Japan Geoscience Union Meeting 2025

Presentation information

[E] Oral

A (Atmospheric and Hydrospheric Sciences ) » A-CG Complex & General

[A-CG44] Terrestrial monitoring using geostationary satellites

Wed. May 28, 2025 9:00 AM - 10:30 AM Exhibition Hall Special Setting (5) (Exhibition Hall 7&8, Makuhari Messe)

convener:Yuhei Yamamoto(Center for Environmental Remote Sensing, Chiba University), Tomoaki Miura(Univ Hawaii), Kazuhito Ichii(Chiba University), Chairperson:Tomoaki Miura(Univ Hawaii)

10:00 AM - 10:15 AM

[ACG44-04] Geostationary-Satellite-Based Study of Diurnal Variation in Aerosol-Cloud Interactions

*Hengqi Wang1, Johannes Quaas2, Husi Letu*1, Yiran Peng3 (1.Aerospace Information Research Institute, Chinese Academy of Sciences, 2.Leipzig Institute of Meteorology, Leipzig University, 3.Department of Earth System Science, Tsinghua University)

Keywords:Himawari-8/9, Aerosol-Cloud Interactions, Twomey Effect, Diurnal Variation

The latest climate assessment report identifies aerosol-cloud interactions (ACI) as one of the largest sources of uncertainty in current climate evaluations, a situation largely attributable to the inaccuracies in observational estimates of ACI. Presently, ACI estimates primarily rely on polar-orbiting satellites (e.g., MODIS), whose observational characteristics inherently limit the data to represent the cloud and aerosol conditions at specific times within the observed region (e.g., at 10:30 and 13:30 local time (LT)). However, the impact of diurnal variations in aerosols and clouds on ACI estimates, the underlying physical mechanisms, and the potential for using these variations to refine existing quantitative estimates have yet to be systematically investigated. In this context, this study utilizes the geostationary Himawari-8/9 satellite (2016–2023, 10-minute temporal resolution, 5 km spatial resolution) to examine the impact of diurnal variations in clouds and aerosols on ACI estimates. A critical variable in estimating ACI is the sensitivity of cloud droplet number concentration (Nd) to variations in the aerosol index (AI), named SNd-AI, which serves as a key parameter linking anthropogenic aerosol changes to cloud radiative properties. Therefore, this study primarily investigates the influence of diurnal variations on SNd-AI.
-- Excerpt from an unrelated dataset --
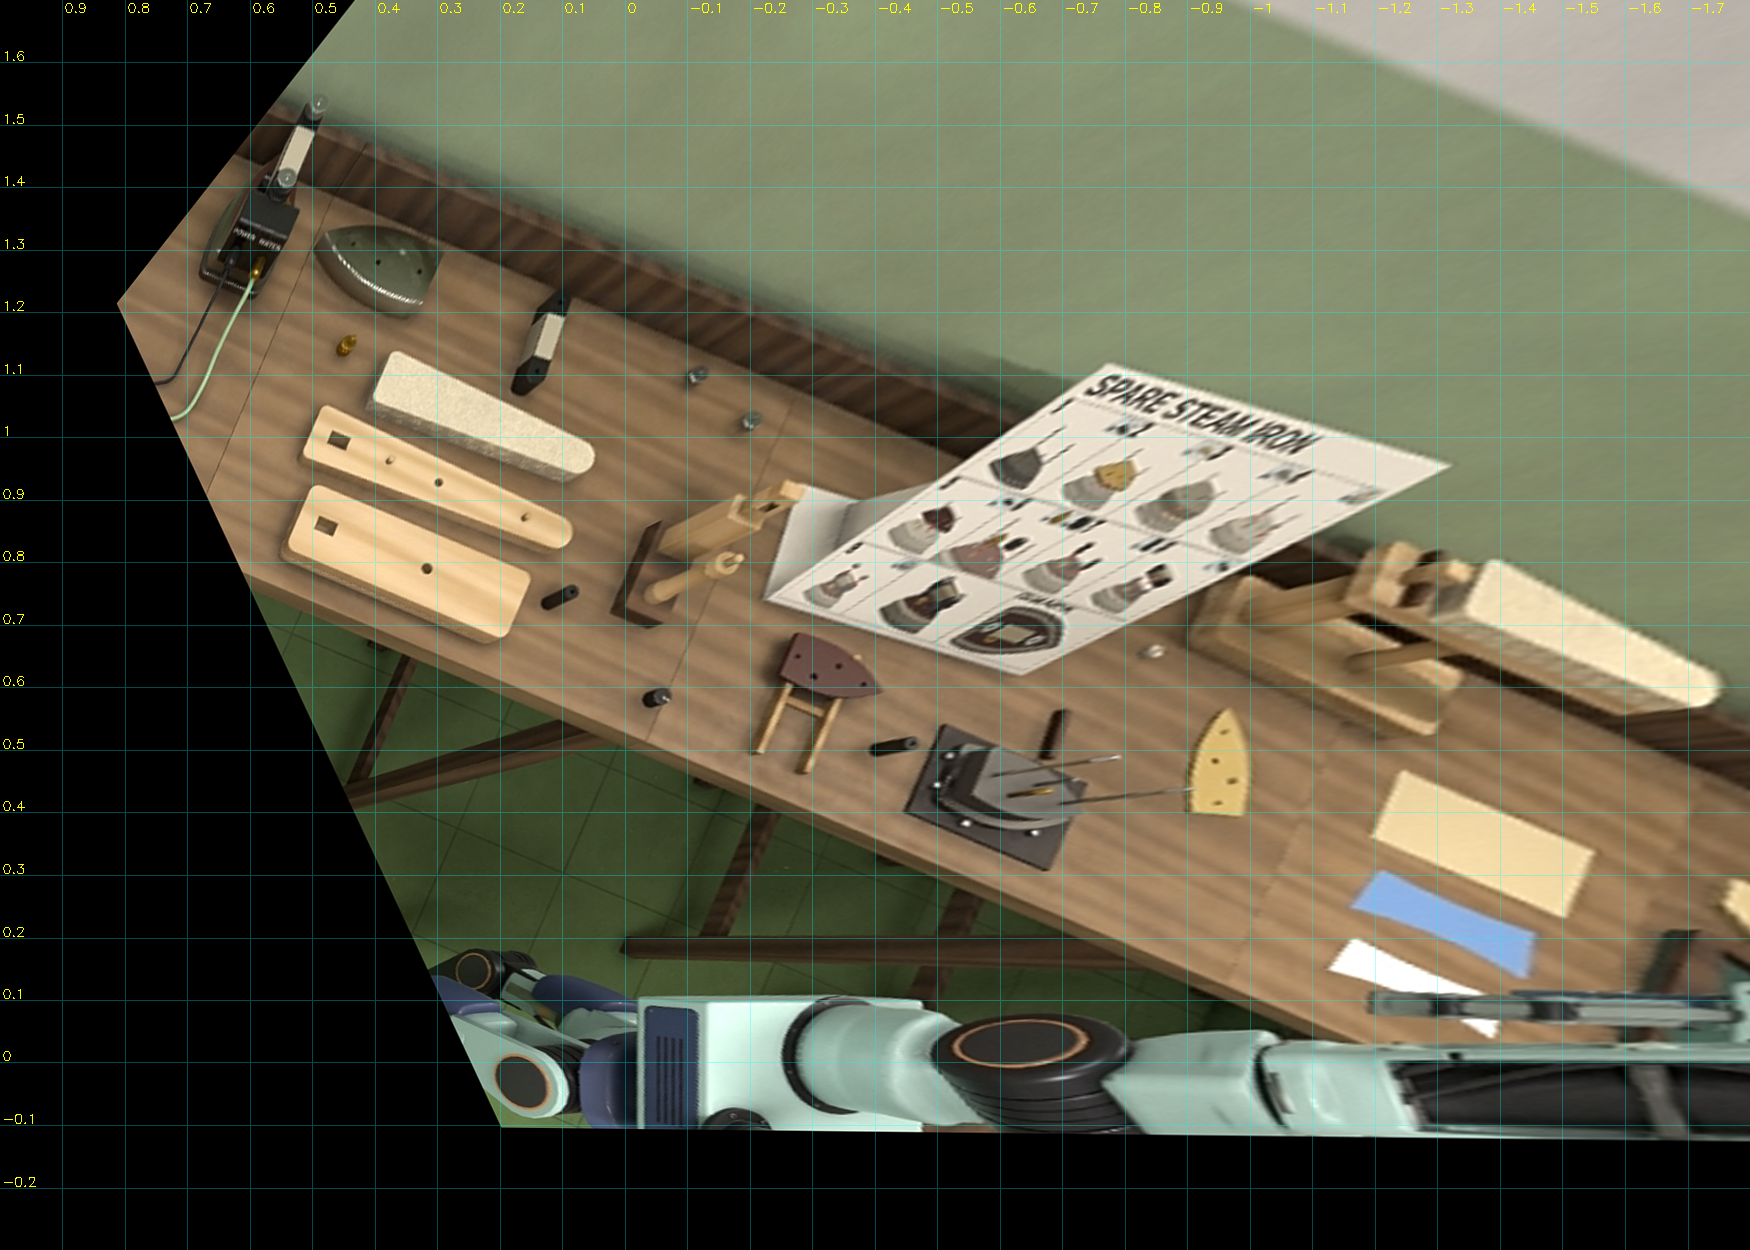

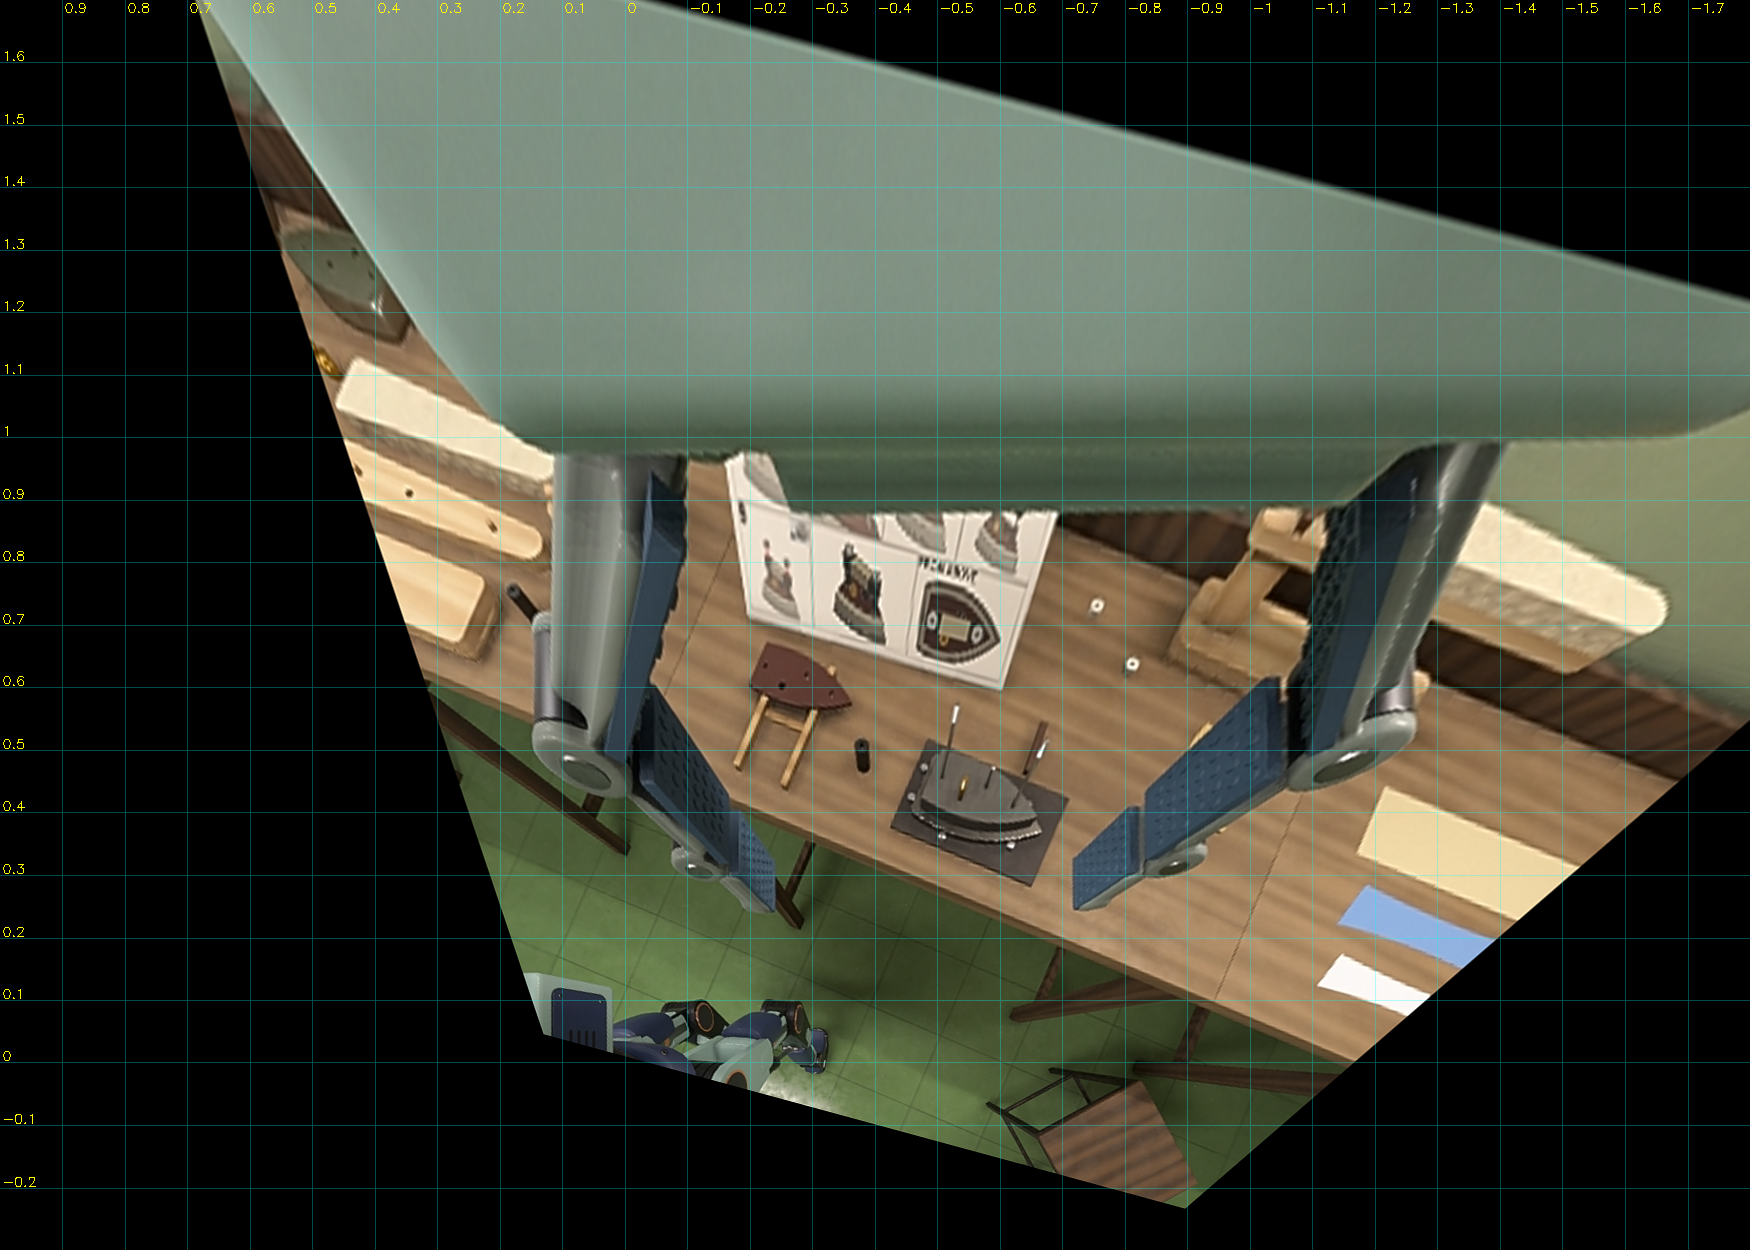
Given that Himawari-8 observations are based on visible light, data from 08:00 LT to 18:00 LT within the 30°S–30°N and 90°E–150°E region are utilized. The findings reveal that SNd-AI exhibits significant diurnal variation (-0.002 to 0.152), with land regions showing a notably stronger variation (-0.068 to 0.065) compared to oceanic regions (0.146 to 0.203). When comparing SNd-AI values derived from the daytime with those corresponding to MODIS overpass times (10:30 LT and 13:30 LT), which are 0.109, 0.128, and 0.135, respectively, it is evident that relying solely on a single time point for calculating SNd-AI introduces a positive bias of 17%–24% in ACI estimates, thereby overestimating the cooling effect of ACI on global warming. Mechanistically, the study shows that both Nd and AI exhibit pronounced diurnal variability, and the changes are non-coherent, jointly contributing to the observed variation in SNd-AI. Leveraging ERA5 reanalysis data, the study further investigates the relationship between environmental variable changes and SNd-AI with preliminary results suggesting that variations in SNd-AI are influenced by entrainment mixing, land-ocean transport, and convective transport. To incorporate these findings into ACI estimates, two approaches are proposed: one involves applying a correction factor (e.g., 117% or 124%) to the existing ACI estimates, thus extending the results from specific times to the entire daytime. The other approach directly calculates SNd-AI by considering full-day global data, utilizing the newly compiled global geostationary satellite dataset by our research group. Relevant results will be presented at an upcoming conference.

In conclusion, this study quantitatively evaluates the impact of diurnal variations in cloud/aerosol properties on ACI estimates using the Himawari-8/9 observations, explores the underlying causes of this impact, and proposes methods to incorporate diurnal effects into global ACI assessments, a step that is critical for reducing uncertainty in climate evaluations.